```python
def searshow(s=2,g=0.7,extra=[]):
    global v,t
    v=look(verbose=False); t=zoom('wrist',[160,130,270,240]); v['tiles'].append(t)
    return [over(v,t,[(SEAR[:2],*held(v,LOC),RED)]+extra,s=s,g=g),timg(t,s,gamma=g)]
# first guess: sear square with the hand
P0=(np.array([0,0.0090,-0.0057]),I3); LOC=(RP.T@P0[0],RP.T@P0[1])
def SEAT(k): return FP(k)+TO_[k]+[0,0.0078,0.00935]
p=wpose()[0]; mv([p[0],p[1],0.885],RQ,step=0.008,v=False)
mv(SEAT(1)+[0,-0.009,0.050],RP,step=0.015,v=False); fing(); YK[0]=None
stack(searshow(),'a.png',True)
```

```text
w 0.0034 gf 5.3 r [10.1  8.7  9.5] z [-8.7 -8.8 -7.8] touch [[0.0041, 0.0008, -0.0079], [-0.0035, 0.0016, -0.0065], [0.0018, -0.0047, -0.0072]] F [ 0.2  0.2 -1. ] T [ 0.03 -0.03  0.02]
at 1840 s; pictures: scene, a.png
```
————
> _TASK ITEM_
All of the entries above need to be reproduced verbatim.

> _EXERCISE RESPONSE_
```python
def searshow(s=2,g=0.7,extra=[]):
    global v,t
    v=look(verbose=False); t=zoom('wrist',[160,130,270,240]); v['tiles'].append(t)
    return [over(v,t,[(SEAR[:2],*held(v,LOC),RED)]+extra,s=s,g=g),timg(t,s,gamma=g)]
# first guess: sear square with the hand
P0=(np.array([0,0.0090,-0.0057]),I3); LOC=(RP.T@P0[0],RP.T@P0[1])
def SEAT(k): return FP(k)+TO_[k]+[0,0.0078,0.00935]
p=wpose()[0]; mv([p[0],p[1],0.885],RQ,step=0.008,v=False)
mv(SEAT(1)+[0,-0.009,0.050],RP,step=0.015,v=False); fing(); YK[0]=None
stack(searshow(),'a.png',True)
```

```text
w 0.0034 gf 5.3 r [10.1  8.7  9.5] z [-8.7 -8.8 -7.8] touch [[0.0041, 0.0008, -0.0079], [-0.0035, 0.0016, -0.0065], [0.0018, -0.0047, -0.0072]] F [ 0.2  0.2 -1. ] T [ 0.03 -0.03  0.02]
at 1840 s; pictures: scene, a.png
```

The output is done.